The German candidate for the top job in the European Commission Ursula von der Leyen told European parliamentarians that tackling climate change is a top priority for the EU. She said the bloc's emission reduction goal could be stepped up to a 50 percent decrease by 2030. Media observers said it was still unclear whether von der Leyen, whose nomination had irritated many observers and parliamentarians, convinced enough members of parliament during a series of hearings. The Greens decided not to support her candidacy in a planned vote next week and members of other groups remained sceptical, and demanded to postpone the vote. [Update adds reactions]

Climate action is the “topic number one” for the European Union over the coming years, German defence minister and candidate for European Commission president Ursula von der Leyen (CDU) told European parliamentarians during a hearing.

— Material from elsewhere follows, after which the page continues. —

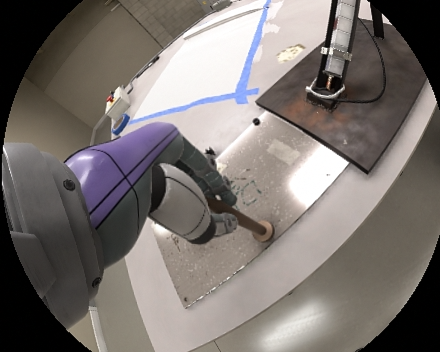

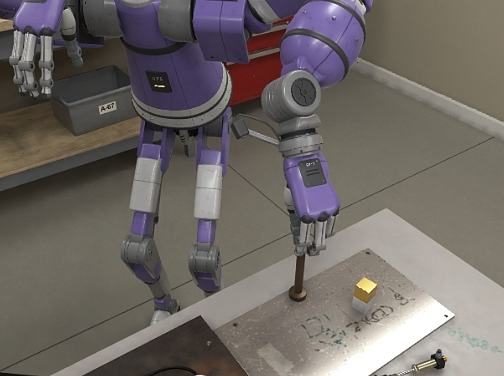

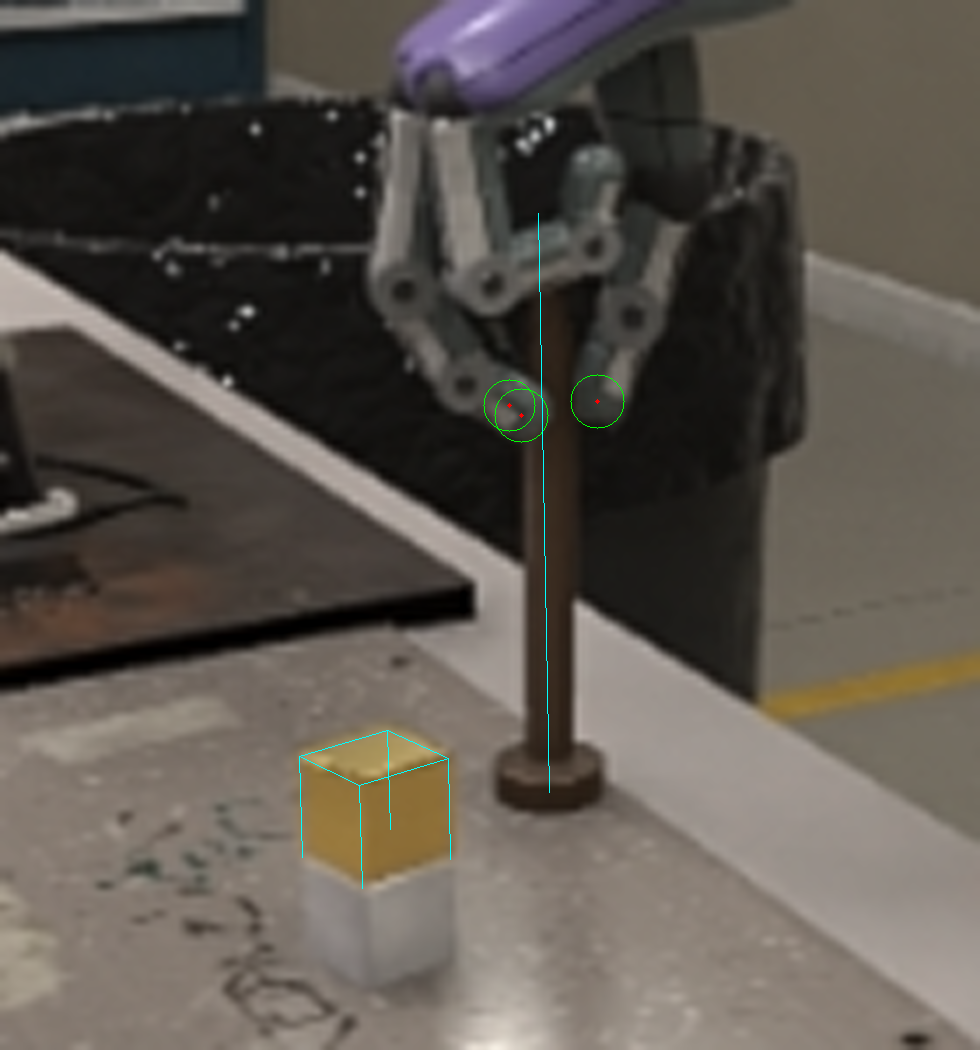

“The clock is ticking and I’m absolutely aware it’s high time to move,” she told members of the Greens/European Free Alliance political group in the European Parliament. Following hearings with other groups of the parliament, von der Leyen added that she is “absolutely committed” to the goal of climate neutrality by 2050.

“I want Europe to become first climate neutral continent,” said the conservative. Climate and energy policy have never been her brief or the focus of her political engagement, though she indicated in recent comments that she took the climate crisis seriously. Commentators saw her as “well briefed” on climate issues at the meetings with parliamentary groups.

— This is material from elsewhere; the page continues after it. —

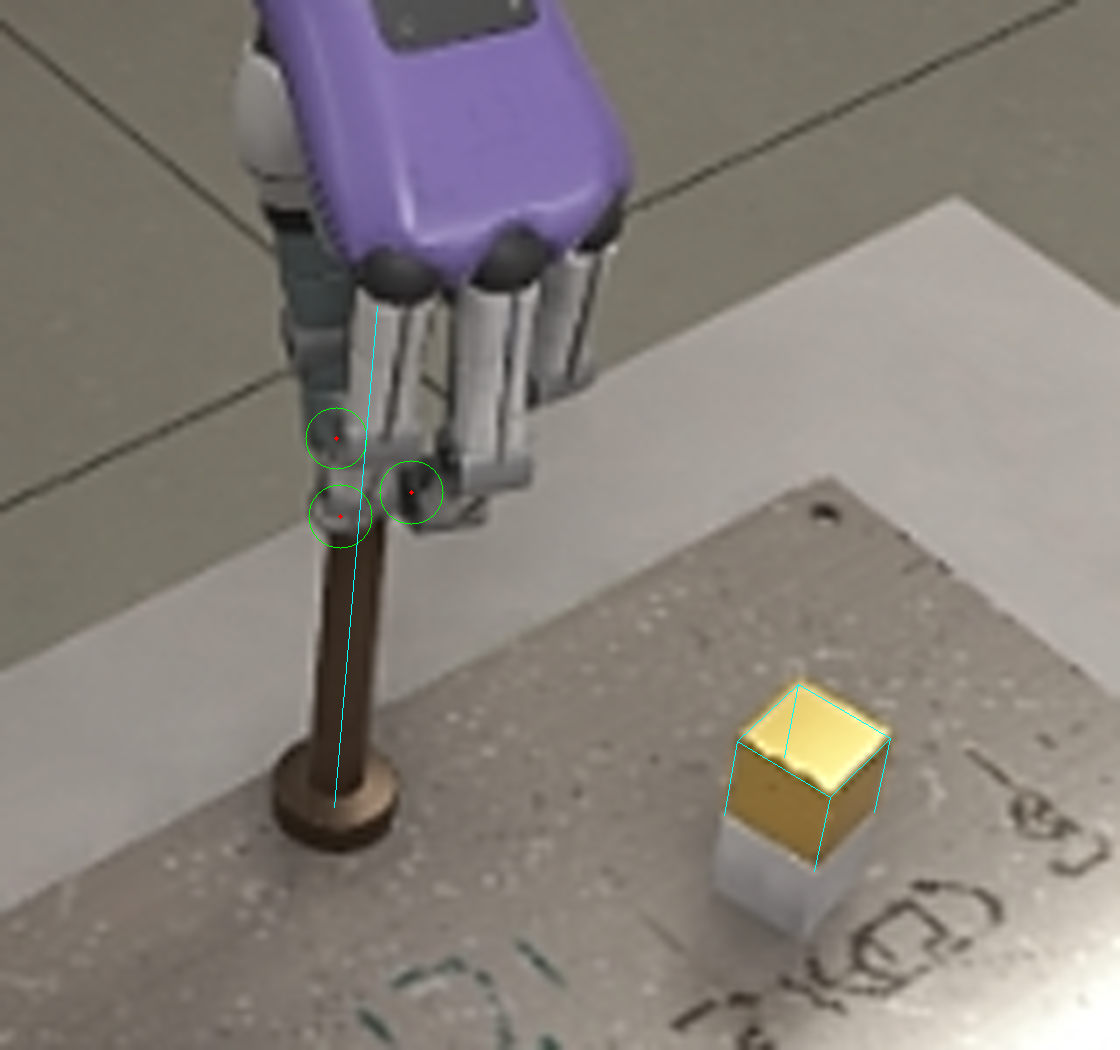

Von der Leyen stressed the need to take the people along in the process of getting the continent climate neutral. Not all countries were at the same starting point, and the European Union had to support those countries to mitigate the impact of the transition, she said, pointing to the compensation payments to coal regions in Germany's coal exit plan.

The German minister also said she is convinced the EU could raise its 2030 greenhouse gas reduction target from the current 40 percent to 50 percent (compared to 1990 levels). The Greens noted that this was below the 55 percent reduction the parliament has called for in a resolution earlier this year.

“You are asking us to lower our climate ambition,” said Greens/EFA group member Bas Eickhout. After the meeting, the group decided not to support von der Leyen’s candidacy in a planned vote next week. “We didn't hear concrete proposals from Ursula von der Leyen, be it on rule of law or on climate,” Greens/EFA head Ska Keller wrote in a message on Twitter.

Some of the other parliamentarian groups also remained sceptical. French Socialists suggested to postpone the vote on von der Leyen to give more time to get more precise answers from her. They criticised her “vague” performance. “She showed neither agreement nor disagreement with almost anyone, particularly in the fields of climate and the environment, without making any proposals for action,” they wrote in a statement.

The European Parliament is due to vote on her candidacy next week. Von der Leyen needs the backing of an absolute majority of 376 votes in the 751-strong chamber to get confirmed as president of the European Commission. Her nomination has caused severe irritations because she was not one of the leading candidates in the European parliament elections and emerged as a leading candidate only after days of horse-trading of European leaders. First media reports said von der Leyen overall failed to fully overcome scepticism among parliamentarians.

Von der Leyen also stressed that the EU had to think about integrating mobility and buildings into the European emission trading system. She later dodged a question whether she was willing to put forward the measures that would get the carbon price to a level that would have the same impact in cleaning up cars as the current system of emissions standards. Von der Leyen also pointed to the need to think about the impact of climate policies on companies and the potential need to compensate in order to avoid carbon leakage, i.e. the move of carbon-intensive production to countries outside the EU.

Von der Leyen is seen as one of the closest and most long-standing allies of German chancellor Angela Merkel and has served in all her governments as minister since 2005.